Canísio dele extraiu, em 1556, outro compêndio, ou Pequeno Catecismo dos Católicos (Parvus Catechismus Catholicorum), onde procurou mais reunir as afirmações do que as provas da fé.

É desse Pequeno Catecismo que hoje oferecemos uma nova tradução portuguesa. Esforçamo-nos por conservar o valor teológico do texto, buscando em nossa língua palavras consagradas, correspondentes ou equivalentes, que transmitam com segurança e precisão o sentido do latim, mesmo ao custo de sacrificar, por vezes, a elegância à verdade dogmática expressa pelo autor.

Este pequeno livro possui ainda outros títulos de recomendação. Em 1686, já contava com mais de quatrocentas edições e, desde então, foi reimpresso um número muito grande de vezes.

Foi traduzido para todas as línguas da Europa, e a Rússia, a Polônia, a Suécia, a Dinamarca, a Inglaterra, a Irlanda, a Holanda e a Suíça conheceram por muito tempo pouca ou nenhuma outra exposição elementar da doutrina cristã.

Já em 1560, Fernando I o difundiu por todo o seu império, e sua influência foi logo tão salutar que esse príncipe, para testemunhar sua gratidão a Pedro Canísio e Paulo Hoffée, esses dois apóstolos da Companhia de Jesus na Alemanha, gostava de lhes aplicar estas palavras que a Igreja repete em suas orações em honra de São Pedro e São Paulo: Petrus et Paulus ipsi nos docuerunt legem tuam, Domine: Pedro Canísio e Paulo Hoffée nos ensinaram vossa lei, Senhor.

Felipe II da Espanha imitou seu tio Fernando. Os doutores da Universidade de Louvain, que ele havia consultado, lhe indicaram o Catecismo de Canísio como a obra mais apta a propagar a piedade sólida e a verdadeira doutrina: Felipe II o fez adotar em todos os seus Estados, no velho e no novo mundo.

Em 1750, em Roma mesmo, sob os olhos do Sumo Pontífice, foi novamente esse Catecismo que foi escolhido para instruir os novos convertidos.

Teríamos uma longa lista a apresentar, se quiséssemos recordar todos os doutores e bispos que o sancionaram com seu sufrágio; mas um nome basta entre todos: São Carlos Borromeu ordenou que fosse seguido em seu pequeno seminário.

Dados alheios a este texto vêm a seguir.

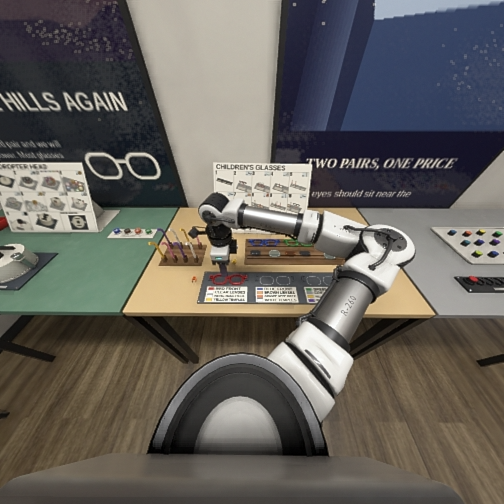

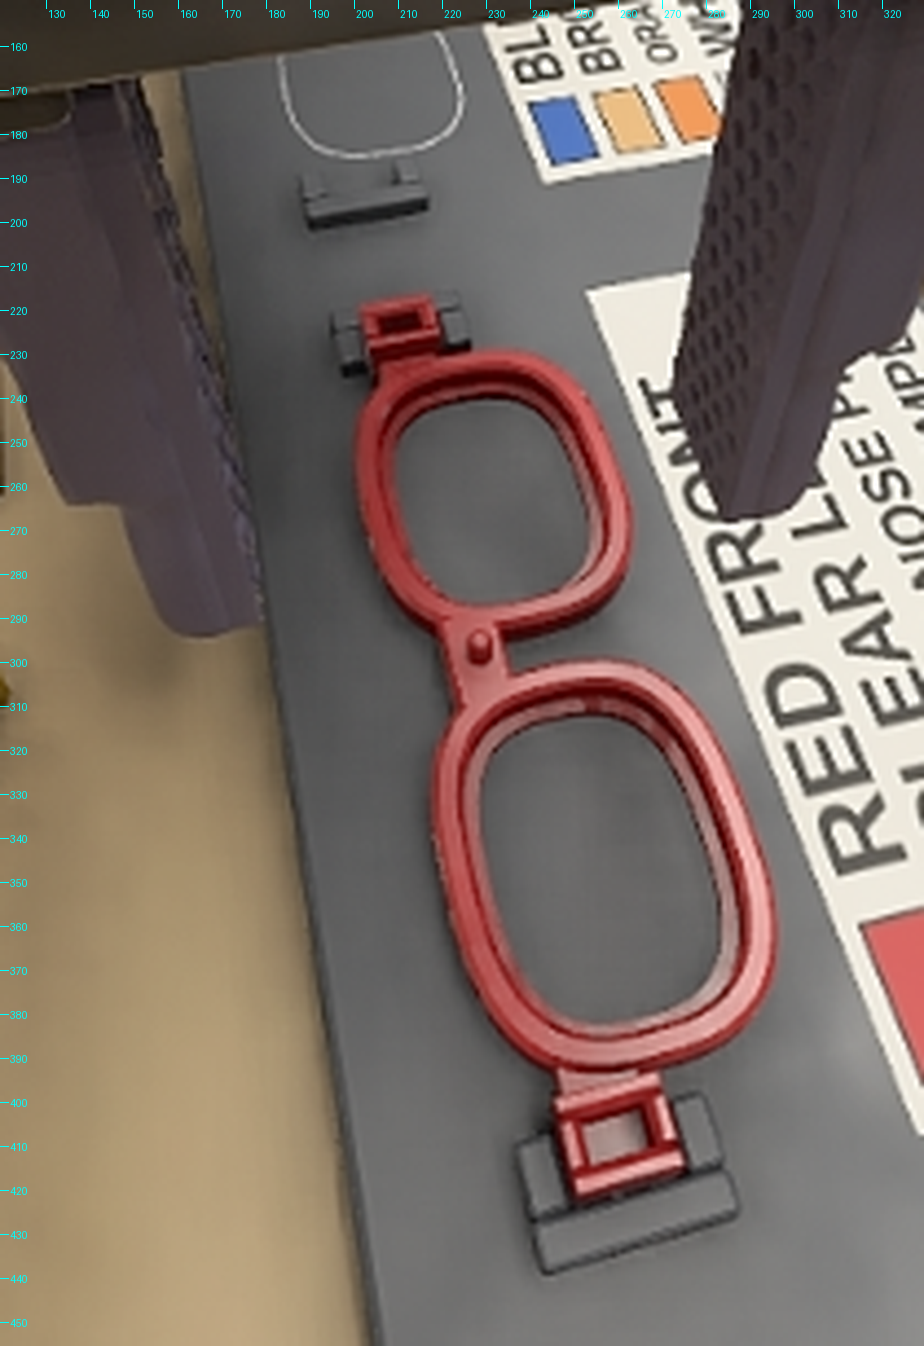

Convém acrescentar também que, em 1686, Monsenhor de Harlay permitiu que se publicasse em Paris uma tradução francesa sob seu augusto patrocínio.

Se alguém agora se admirasse desse sucesso admirável que poucos livros obtiveram com certeza, logo encontraria a explicação ao abrir este pequeno livro tão curto e, no entanto, tão completo; tão teológico e, no entanto, tão simples e fácil de compreender; tão bem adaptado aos erros e, consequentemente, às necessidades do século XVI, digamos também às do nosso, que dele deriva; tão bem ordenado, tão piedoso e tão eficaz para comunicar a piedade juntamente com a doutrina.

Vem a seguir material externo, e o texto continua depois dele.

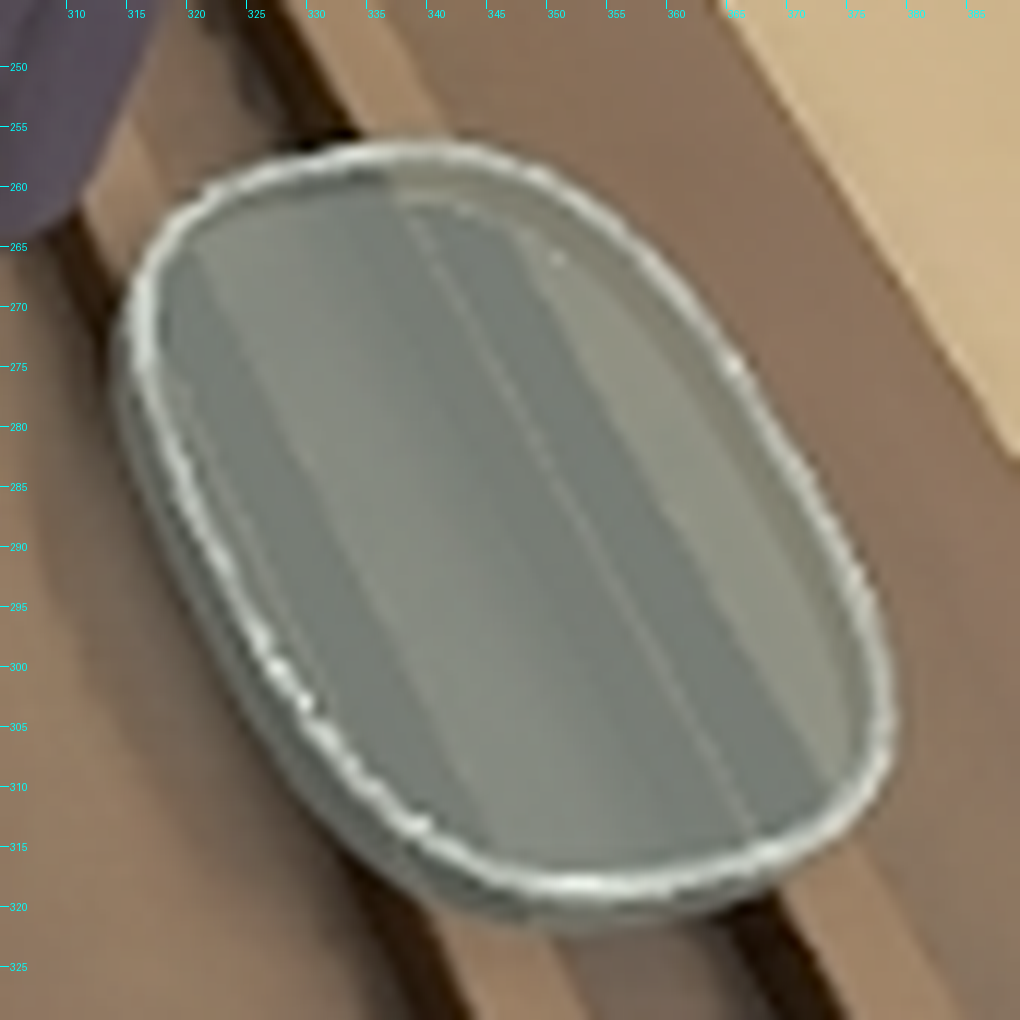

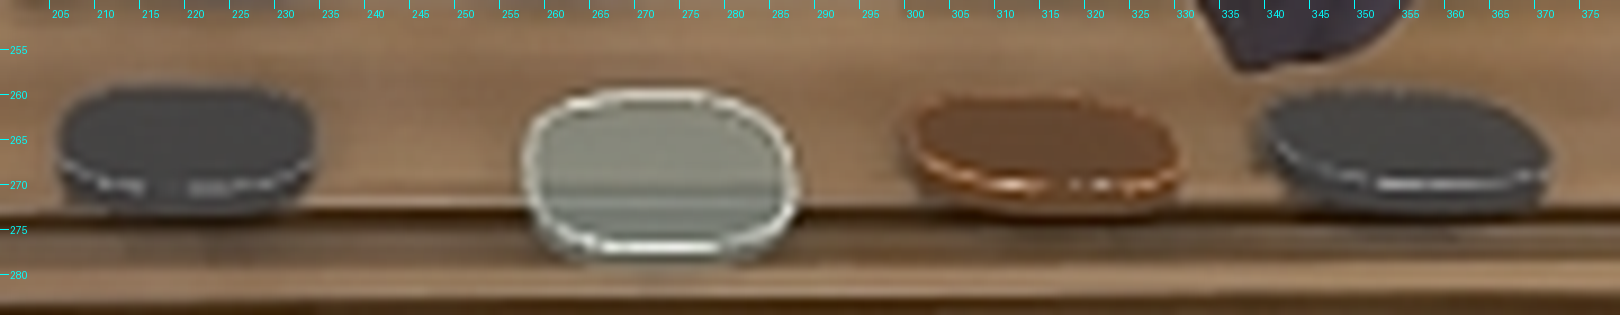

Reconhece-se em cada página o apóstolo que encontrava sua felicidade em ensinar ele mesmo o catecismo às crianças e aos pobres; o polemista que tantas vezes enfrentou a heresia; o teólogo consumado que foi ao fundo de todas as questões, que resume como em uma palavra. Reconhece-se também o santo que sabia, mesmo na linguagem tão seca da ciência, espalhar a unção de seu coração.

Muitas almas foram outrora reconduzidas a Deus por este simples Catecismo: que ele ainda possa produzir esses frutos de salvação! Que possa, ao apresentar às nossas crianças as verdades da fé, imprimi-las mais profundamente e para sempre em seus espíritos e em seus corações!